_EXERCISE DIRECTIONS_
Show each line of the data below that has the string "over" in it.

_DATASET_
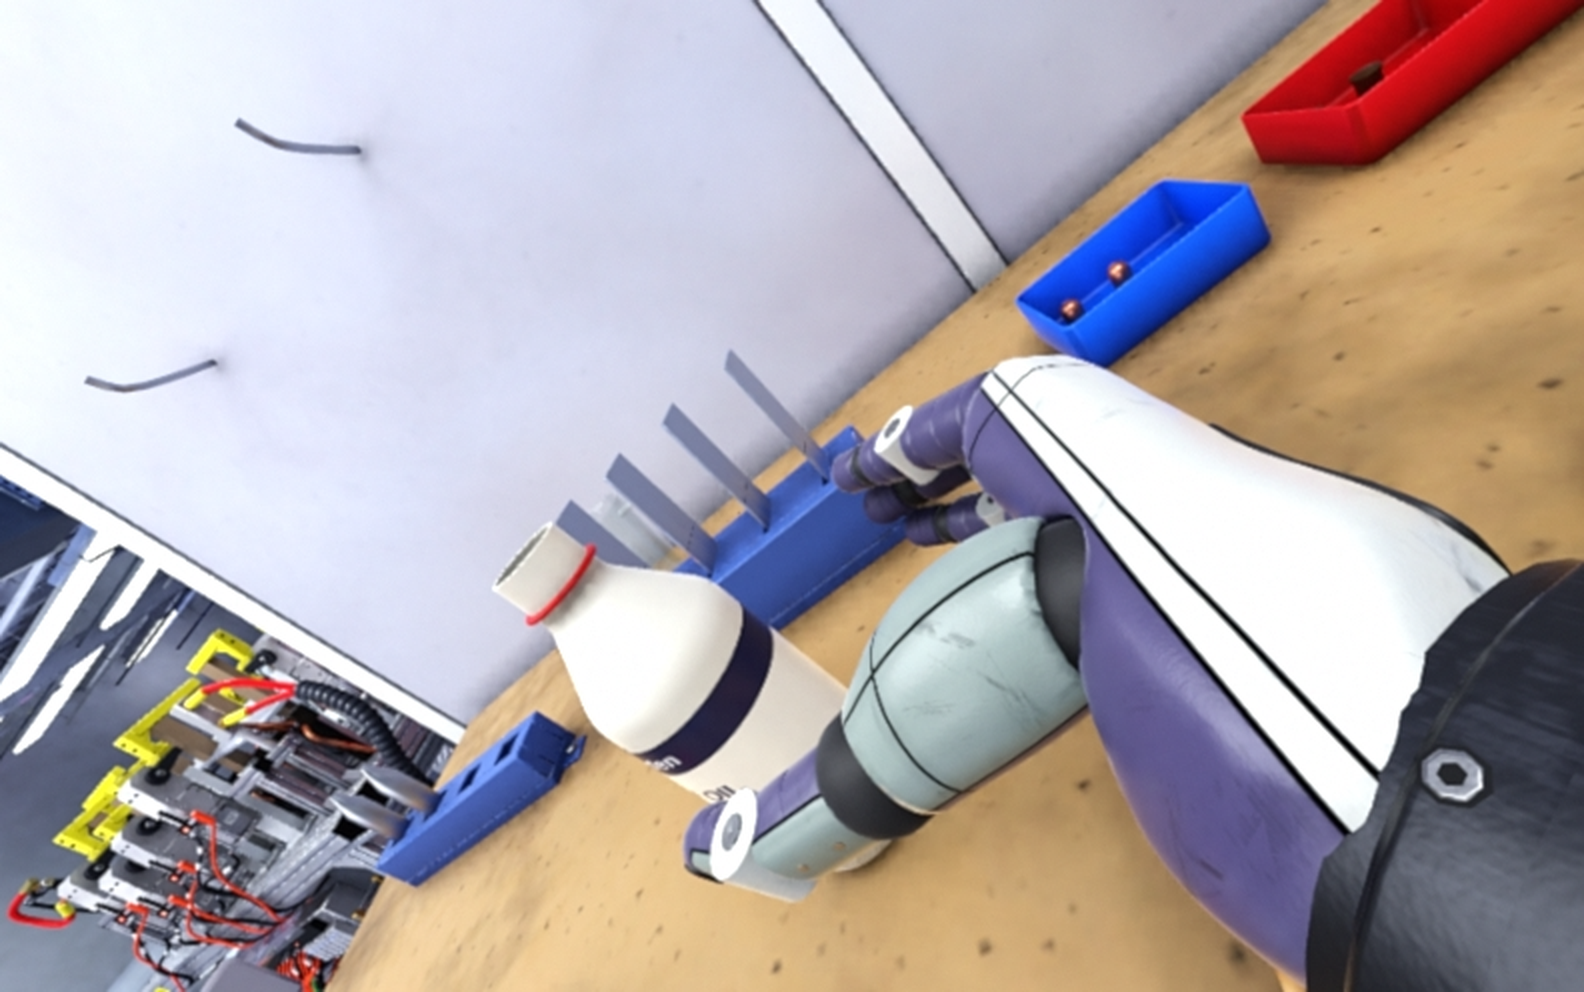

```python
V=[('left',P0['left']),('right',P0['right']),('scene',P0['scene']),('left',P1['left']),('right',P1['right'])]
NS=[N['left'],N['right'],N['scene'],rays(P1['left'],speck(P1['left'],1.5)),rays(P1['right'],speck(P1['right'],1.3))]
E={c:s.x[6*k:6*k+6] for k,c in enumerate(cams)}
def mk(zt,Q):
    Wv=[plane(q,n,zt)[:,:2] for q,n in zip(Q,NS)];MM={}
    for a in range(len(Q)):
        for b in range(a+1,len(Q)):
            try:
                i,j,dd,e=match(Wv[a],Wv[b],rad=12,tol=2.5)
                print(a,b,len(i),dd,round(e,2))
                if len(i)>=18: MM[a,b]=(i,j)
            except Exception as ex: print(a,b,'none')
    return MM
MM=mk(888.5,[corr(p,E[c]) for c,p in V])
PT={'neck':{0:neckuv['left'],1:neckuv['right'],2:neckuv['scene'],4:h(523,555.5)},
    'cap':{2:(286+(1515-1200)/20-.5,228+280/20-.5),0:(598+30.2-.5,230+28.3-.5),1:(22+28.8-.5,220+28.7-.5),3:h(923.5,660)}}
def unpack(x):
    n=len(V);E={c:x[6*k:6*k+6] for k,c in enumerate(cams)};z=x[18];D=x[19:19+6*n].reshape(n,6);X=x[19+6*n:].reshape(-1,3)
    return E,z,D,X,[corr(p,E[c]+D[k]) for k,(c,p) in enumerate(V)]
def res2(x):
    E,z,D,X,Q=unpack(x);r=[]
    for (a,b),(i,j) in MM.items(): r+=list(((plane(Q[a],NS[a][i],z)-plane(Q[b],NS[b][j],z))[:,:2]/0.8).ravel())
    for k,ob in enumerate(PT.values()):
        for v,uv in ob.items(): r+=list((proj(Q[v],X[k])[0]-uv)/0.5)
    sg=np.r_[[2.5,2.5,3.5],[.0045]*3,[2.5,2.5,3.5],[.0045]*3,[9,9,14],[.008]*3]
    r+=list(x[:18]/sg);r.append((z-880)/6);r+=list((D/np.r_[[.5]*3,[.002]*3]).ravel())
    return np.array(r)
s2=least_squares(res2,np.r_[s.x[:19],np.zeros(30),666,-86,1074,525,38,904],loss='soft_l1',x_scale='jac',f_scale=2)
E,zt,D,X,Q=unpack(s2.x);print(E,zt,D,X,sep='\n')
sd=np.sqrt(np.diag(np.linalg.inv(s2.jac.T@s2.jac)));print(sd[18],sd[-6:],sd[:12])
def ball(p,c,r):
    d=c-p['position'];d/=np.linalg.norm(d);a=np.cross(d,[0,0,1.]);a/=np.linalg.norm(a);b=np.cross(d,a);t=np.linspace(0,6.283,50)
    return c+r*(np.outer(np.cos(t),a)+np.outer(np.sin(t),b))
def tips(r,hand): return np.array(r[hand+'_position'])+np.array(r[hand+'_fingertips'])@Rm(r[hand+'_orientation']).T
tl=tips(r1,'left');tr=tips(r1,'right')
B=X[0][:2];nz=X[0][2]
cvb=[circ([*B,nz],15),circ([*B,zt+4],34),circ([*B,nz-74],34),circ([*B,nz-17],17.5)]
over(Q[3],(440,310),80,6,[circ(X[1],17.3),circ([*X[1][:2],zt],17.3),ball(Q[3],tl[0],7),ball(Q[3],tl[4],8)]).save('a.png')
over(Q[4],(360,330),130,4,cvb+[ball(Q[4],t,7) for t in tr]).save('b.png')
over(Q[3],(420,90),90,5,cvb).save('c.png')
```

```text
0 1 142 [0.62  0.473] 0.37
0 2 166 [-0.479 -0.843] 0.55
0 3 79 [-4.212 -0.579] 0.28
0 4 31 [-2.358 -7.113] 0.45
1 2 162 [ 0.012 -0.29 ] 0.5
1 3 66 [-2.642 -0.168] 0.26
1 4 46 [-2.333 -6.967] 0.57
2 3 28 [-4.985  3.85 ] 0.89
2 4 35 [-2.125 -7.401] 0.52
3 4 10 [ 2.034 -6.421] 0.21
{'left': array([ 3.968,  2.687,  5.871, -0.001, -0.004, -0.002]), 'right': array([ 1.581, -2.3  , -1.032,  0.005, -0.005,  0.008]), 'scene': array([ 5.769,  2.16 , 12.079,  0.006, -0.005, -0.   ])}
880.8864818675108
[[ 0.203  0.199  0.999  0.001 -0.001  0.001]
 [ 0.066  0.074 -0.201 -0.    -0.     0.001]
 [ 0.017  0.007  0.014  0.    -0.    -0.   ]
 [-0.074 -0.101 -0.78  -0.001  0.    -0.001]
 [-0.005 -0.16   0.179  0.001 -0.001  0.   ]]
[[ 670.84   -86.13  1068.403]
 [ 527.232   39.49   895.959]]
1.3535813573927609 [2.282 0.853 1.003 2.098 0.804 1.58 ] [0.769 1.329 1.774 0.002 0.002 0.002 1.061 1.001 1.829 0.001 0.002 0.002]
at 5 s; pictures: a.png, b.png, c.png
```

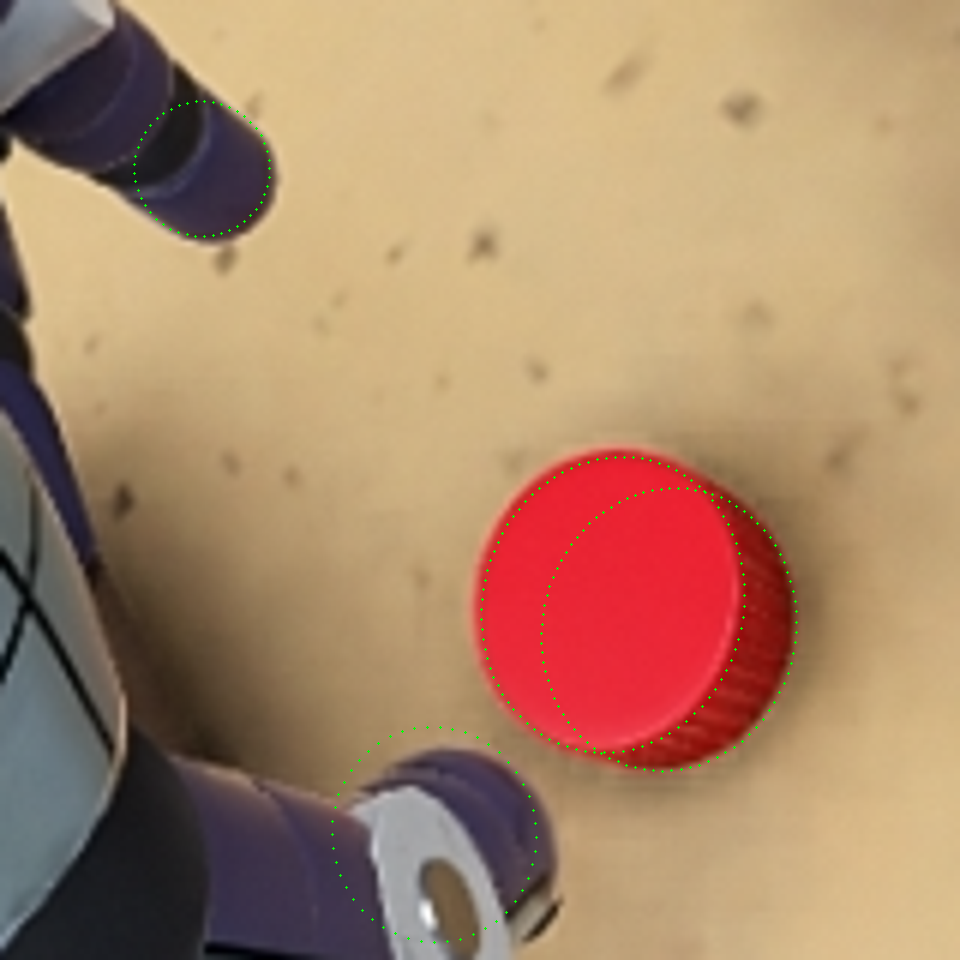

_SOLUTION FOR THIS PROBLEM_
over(Q[3],(440,310),80,6,[circ(X[1],17.3),circ([*X[1][:2],zt],17.3),ball(Q[3],tl[0],7),ball(Q[3],tl[4],8)]).save('a.png')
over(Q[4],(360,330),130,4,cvb+[ball(Q[4],t,7) for t in tr]).save('b.png')
over(Q[3],(420,90),90,5,cvb).save('c.png')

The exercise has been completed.